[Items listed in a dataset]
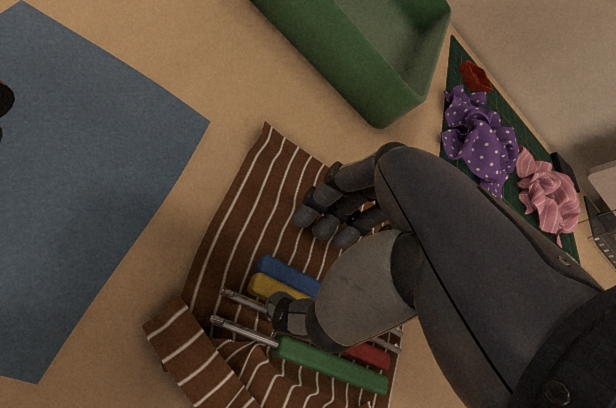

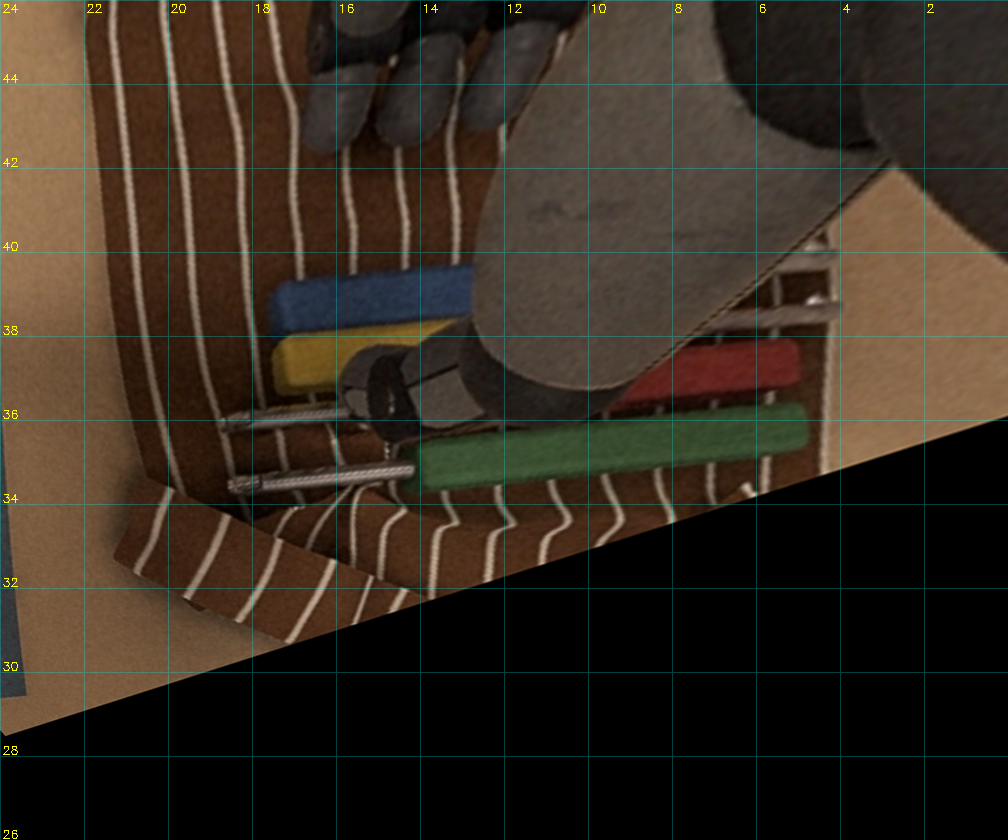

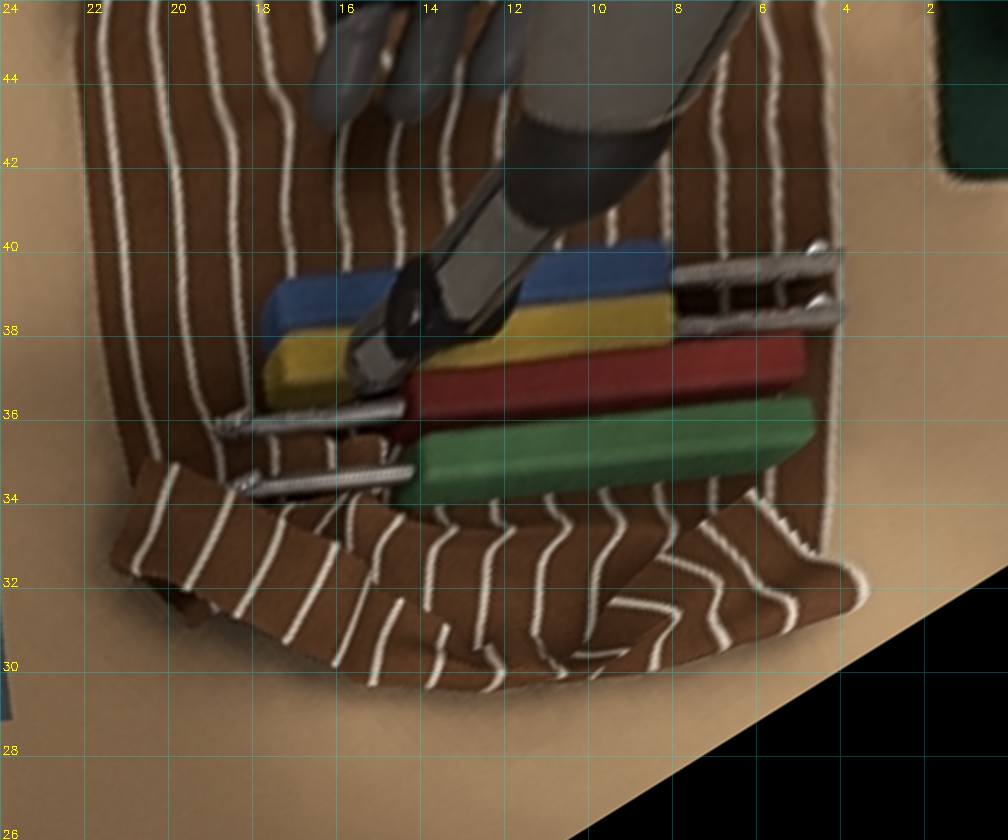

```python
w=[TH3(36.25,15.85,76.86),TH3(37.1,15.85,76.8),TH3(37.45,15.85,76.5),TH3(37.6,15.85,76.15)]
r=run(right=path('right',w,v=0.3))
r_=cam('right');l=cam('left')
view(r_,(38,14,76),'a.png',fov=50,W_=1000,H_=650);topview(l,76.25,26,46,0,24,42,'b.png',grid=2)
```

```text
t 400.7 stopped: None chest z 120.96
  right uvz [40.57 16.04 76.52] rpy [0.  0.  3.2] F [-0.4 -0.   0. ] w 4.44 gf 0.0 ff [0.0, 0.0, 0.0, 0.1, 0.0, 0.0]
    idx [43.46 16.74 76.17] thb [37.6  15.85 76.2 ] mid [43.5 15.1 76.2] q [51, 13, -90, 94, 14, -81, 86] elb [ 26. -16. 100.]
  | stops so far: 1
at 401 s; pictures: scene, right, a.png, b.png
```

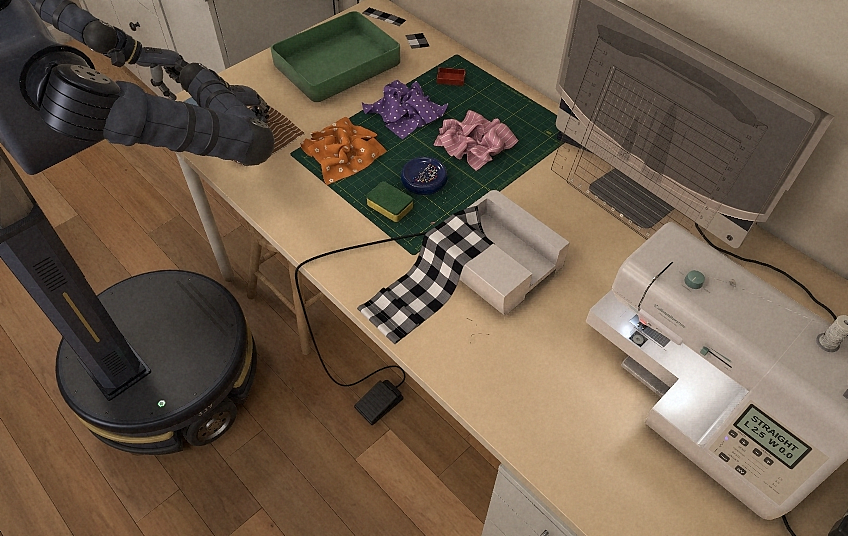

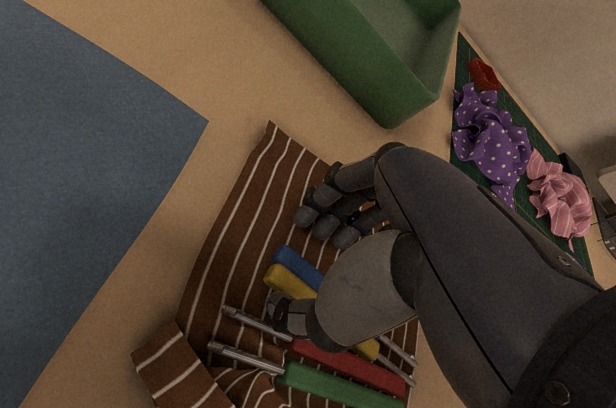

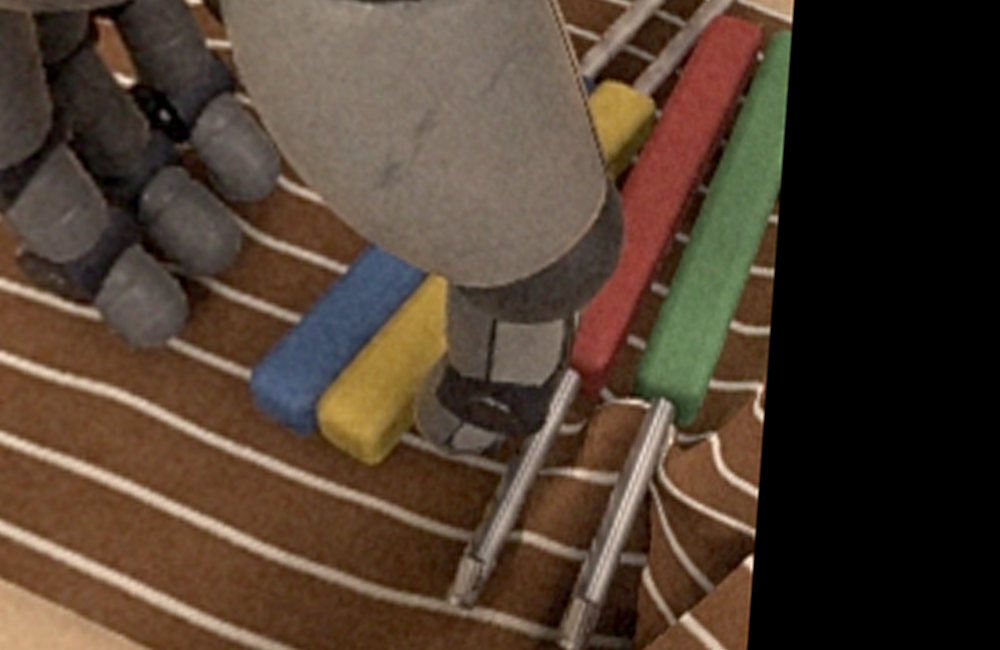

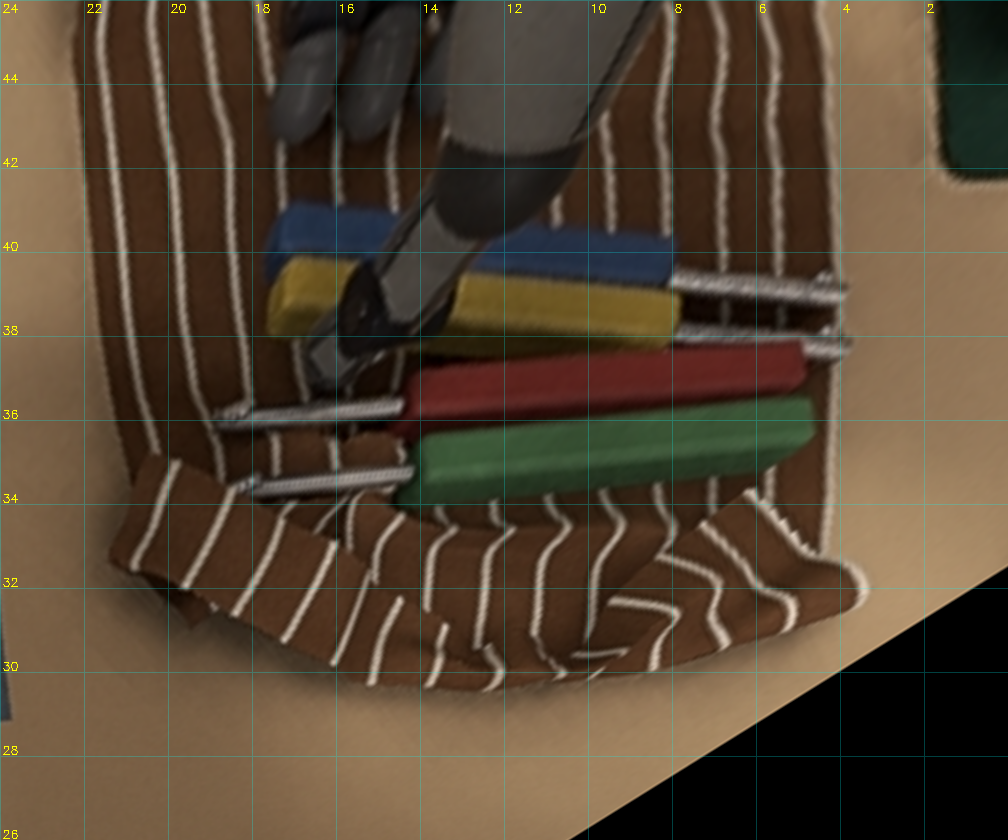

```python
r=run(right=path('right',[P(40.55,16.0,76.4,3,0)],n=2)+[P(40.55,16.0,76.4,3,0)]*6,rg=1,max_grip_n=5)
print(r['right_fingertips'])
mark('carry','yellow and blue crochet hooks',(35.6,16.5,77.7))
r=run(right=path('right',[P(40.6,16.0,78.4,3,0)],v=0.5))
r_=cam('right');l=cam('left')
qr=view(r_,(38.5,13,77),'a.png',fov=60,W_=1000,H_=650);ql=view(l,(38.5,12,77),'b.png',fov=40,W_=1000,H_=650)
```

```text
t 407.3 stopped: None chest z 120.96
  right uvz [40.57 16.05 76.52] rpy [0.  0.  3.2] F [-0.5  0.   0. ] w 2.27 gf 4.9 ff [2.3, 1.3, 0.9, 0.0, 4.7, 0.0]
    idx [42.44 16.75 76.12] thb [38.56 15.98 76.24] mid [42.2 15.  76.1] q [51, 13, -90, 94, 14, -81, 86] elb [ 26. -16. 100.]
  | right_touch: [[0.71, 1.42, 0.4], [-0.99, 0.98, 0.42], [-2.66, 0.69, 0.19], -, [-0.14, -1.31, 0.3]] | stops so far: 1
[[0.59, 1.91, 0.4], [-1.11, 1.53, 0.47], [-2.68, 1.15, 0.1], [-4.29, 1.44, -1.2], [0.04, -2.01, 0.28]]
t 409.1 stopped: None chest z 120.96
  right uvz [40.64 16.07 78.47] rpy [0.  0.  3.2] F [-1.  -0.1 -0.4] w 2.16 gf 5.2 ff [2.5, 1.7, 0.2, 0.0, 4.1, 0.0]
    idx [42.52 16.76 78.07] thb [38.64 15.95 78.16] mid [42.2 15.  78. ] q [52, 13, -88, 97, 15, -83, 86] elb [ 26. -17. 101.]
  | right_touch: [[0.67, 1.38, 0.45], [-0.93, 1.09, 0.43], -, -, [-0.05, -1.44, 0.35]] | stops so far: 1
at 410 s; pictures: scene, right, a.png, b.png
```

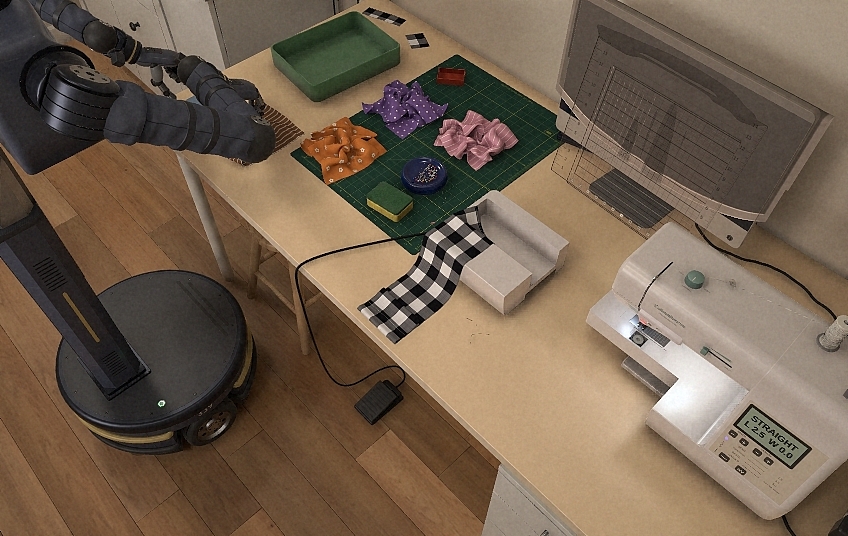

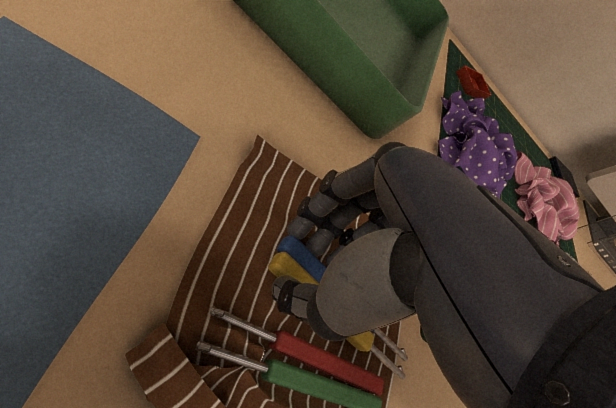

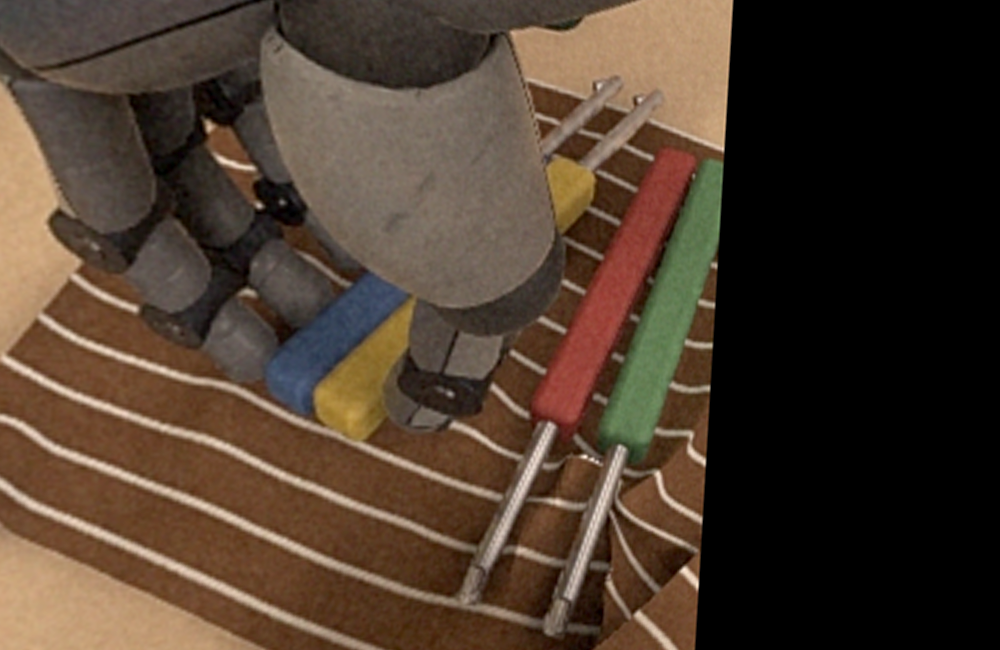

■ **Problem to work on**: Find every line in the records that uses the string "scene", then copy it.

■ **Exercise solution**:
at 401 s; pictures: scene, right, a.png, b.png
at 410 s; pictures: scene, right, a.png, b.png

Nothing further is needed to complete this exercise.